Plus, it’s a tricky balance to find the right number of calories. LoseIt.com bumped me up from around 1600 a day to over 1800 a day overnight. I knew better than to use them all, so I adjusted my budget by 100, but I started gaining again. Not until I removed virtually all the extra calories did I settle in.
I’ve watched the progression of weight loss and subsequent weight gain among those close to me too many times. Having invested in a new wardrobe now, that has to be my motivation–my own miserliness. That and simply being healthy, of course. My conviction about holistic living–integrating faith and respect for the way we’re created into every daily choice, from family planning to purchasing choices–presupposes good eating choices.
I started this process last fall in the knowledge that I’m just over a year away from age 40, at which point weight is likely to get a lot harder to manage. There have been many times in the past nine months when I have huffed and puffed my way through diaper changes and forcing unwilling children up the stairs, leaning them back to wash their hair, running up and down the stairs to get the baby up from nap…it seems like I’m constantly running around. Why on earth didn’t that translate into more calorie burn? I wondered.
But on the flip side, there were those days when I overdid it and still lost weight.

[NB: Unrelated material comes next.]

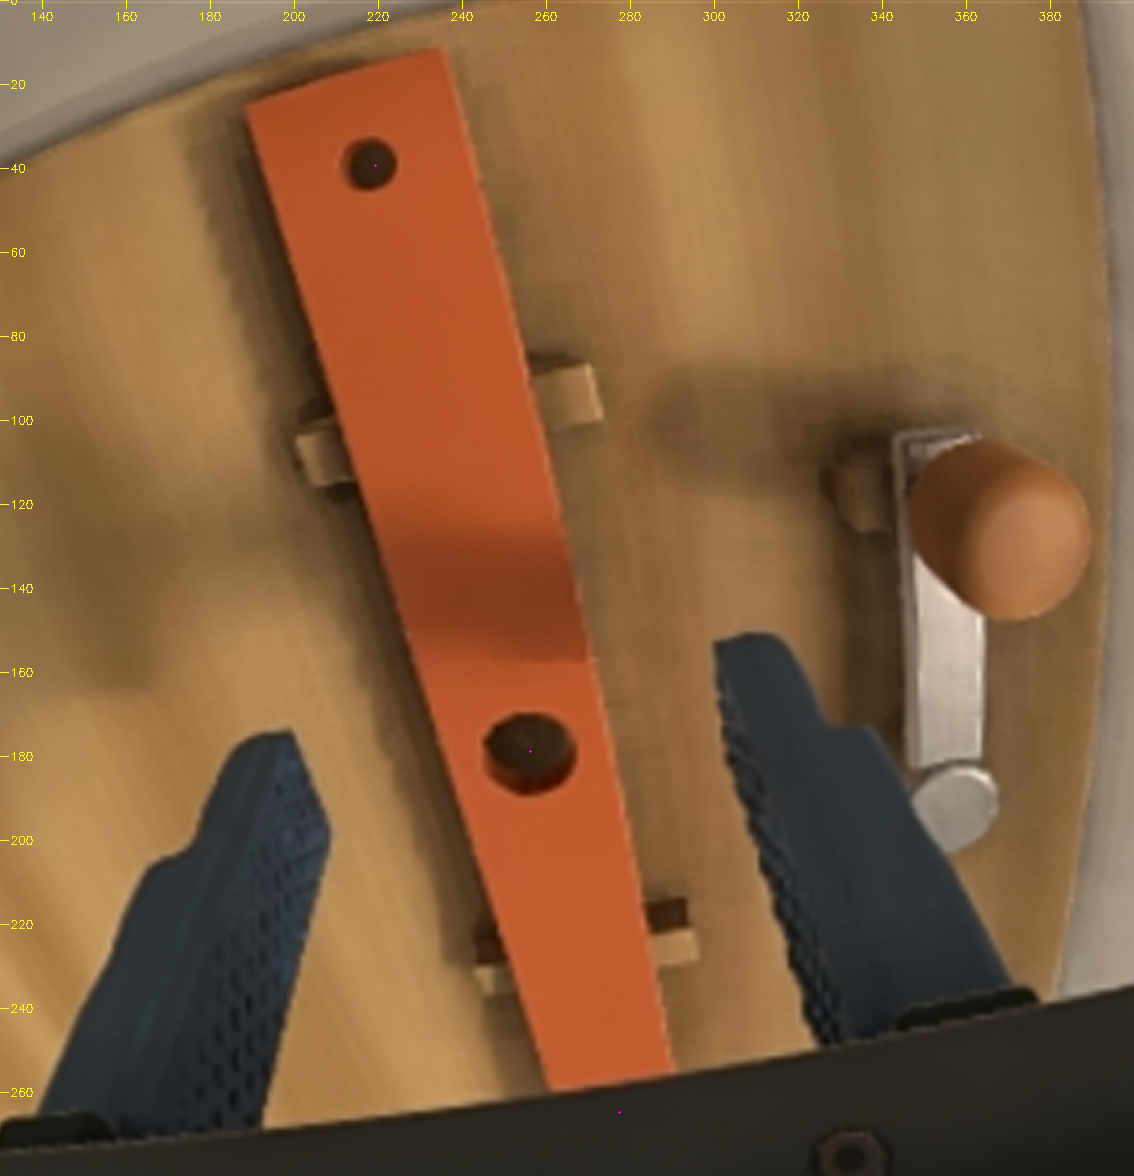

I realized, eventually, that my body is indeed burning more calories than it’s given credit for; my metabolism is more active than someone without four young kids would be. Otherwise I would have had to work a lot harder at losing weight. Because honestly, it really wasn’t that hard. My age and caring for multiple young kids in a three-level house worked in my favor. Every day now I think about my metabolism when I’m wrestling munchkins and running up and down stairs. (It helps my attitude, let me tell you!)
But I’m also very aware of the coming days. As my metabolism starts to slow from that around-age-forty transition, I’m also going to be doing less running after kids, because they’ll be getting older, more self-sufficient. I’m going to lose that crutch just when it would be most useful.
Fortunately, everything happens incrementally. I guess it’ll be good for me in another way: I’ll be forced to continue adjusting my habits and expectations all the way into my twilight years. Mental and spiritual flexibility is a good thing.